The election this week of the first Eastern European to the helm of the European Jewish Congress is fueling speculation that the 20-year-old organization will expand its focus beyond issues relating to anti-Semitism, Israel and other Middle East flashpoints.

Moshe Kantor, president of the Russian Jewish Congress, scored a large victory in the Tuesday vote that capped what had evolved into a bitter contest with the incumbent, Tunisian-born Frenchman Pierre Besnainou.

Kantor, 53, will lead the only pan-European Jewish organization devoted primarily to lobbying politicians and the European Union on behalf of Europe’s 3.5 million Jews, often on Middle East-related issues and the need to combat anti-Semitism.

While Kantor does not plan for the EJC to abandon these issues, he has displayed a preference for engaging politicians behind the scenes and has dedicated more resources to promoting Jewish cultural and educational causes.

Kantor’s activities and style stand in vivid contrast to those of Besnainou, who devoted his energies to attacking anti-Semitism and pushing E.U. leaders to be harsher on Iranian President Mahmoud Ahmadinejad .

Kantor, a billionaire philanthropist who has resided in Geneva for 14 years, has promised to expand the 41-country organization’s activities into the field of education and culture, improve fundraising and lessen its financial dependence on the World Jewish Congress.

In the end, it seemed that although EJC members rarely miss a chance to express their solidarity with Israel, they wanted equal focus on their specific European problems.

“It is the job of Israeli ambassadors to speak on behalf of Israel to the European Union,” said Kobi Benatoff of Italy, a past EJC president. “We need to support Israel, but we speak on behalf of European Jewry.”

Kantor’s election was slammed by Leonid Nevzlin, a Russian tycoon who moved to Israel to avoid what he describes as politically motivated criminal charges aimed at punishing him for opposing Russian President Vladimir Putin.

“It is regretful that Mr. Kantor was elected as the president of the EJC since there are substantial doubts as to his true intentions in this position,” Nevzlin said in a statement.

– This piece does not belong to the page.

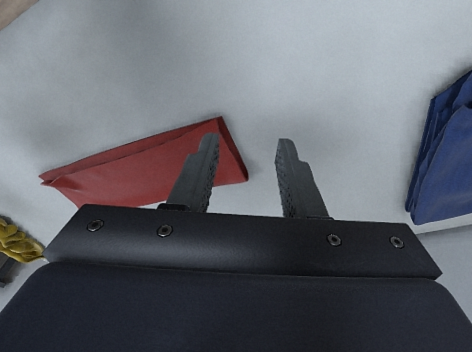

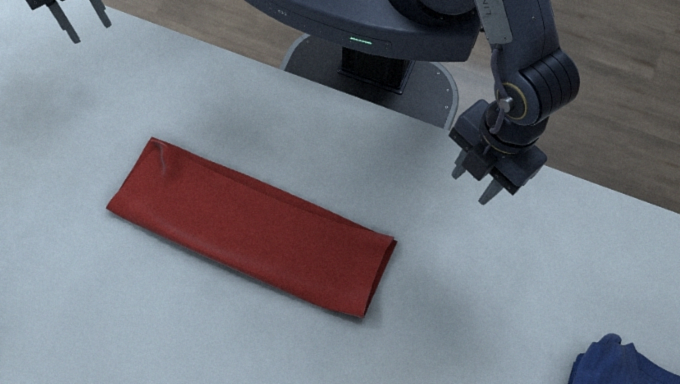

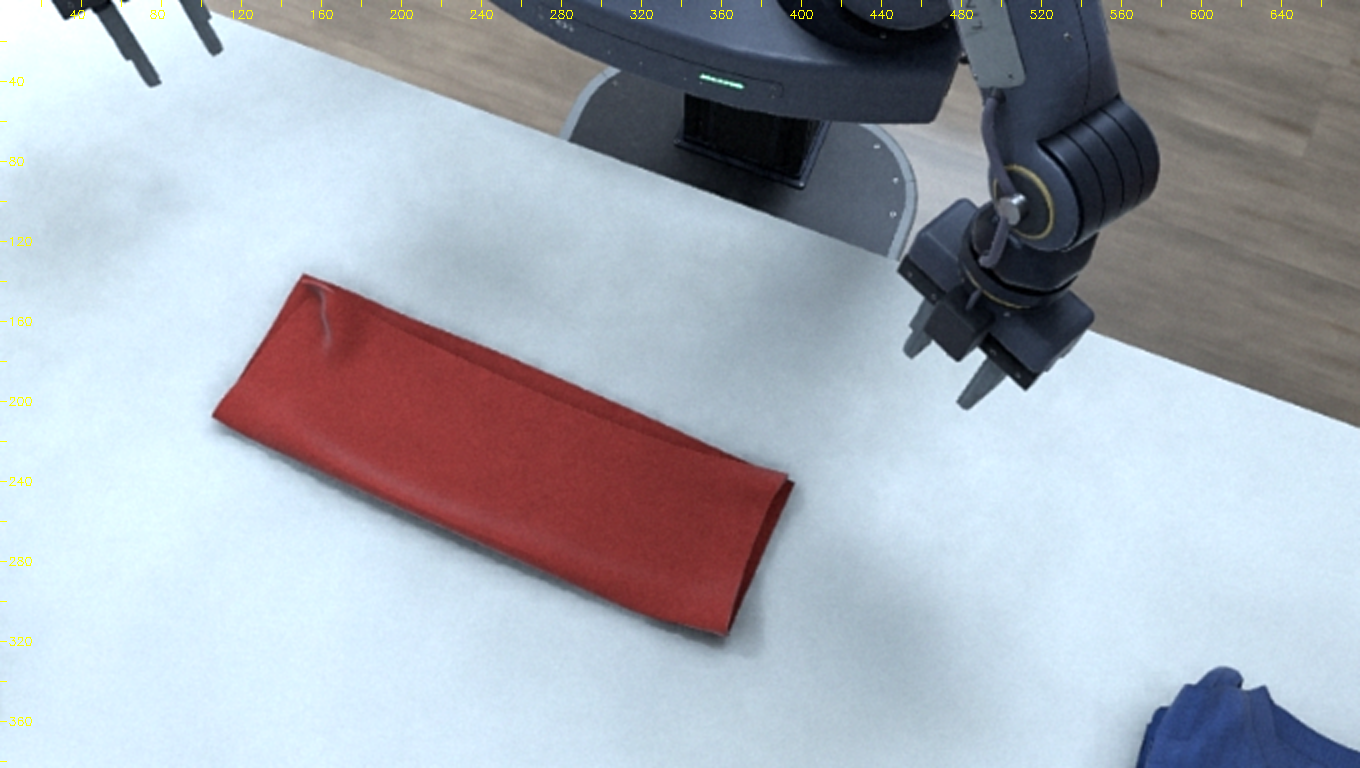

The statement went on to say that an EJC president with strong ties and a bias to the Kremlin, which increasingly has regressed to authoritarianism and shows a lack of respect to European democratic values, “is unlikely to contribute to the development of European Jewry and its ties with Israel.”

Throughout much of the campaign for the EJC presidency, opponents painted Kantor as a Putin loyalist. Besnainou claimed that Kantor’s election would hurt Israel and European Jewry because he would be unwilling to harm his good relationship with the Kremlin. Kantor is among the wealthiest people in Russia with an estimated net worth of $1.7 billion.

One French delegate noted that Kantor was silent when Putin met with Hamas representatives in Moscow after the Islamist party’s election victory last year and condemned Israel for using disproportionate force in last summer’s Lebanon war.

But Kantor told JTA on Tuesday that “cooperation and not confrontation” are the best tools for influencing Kremlin policy.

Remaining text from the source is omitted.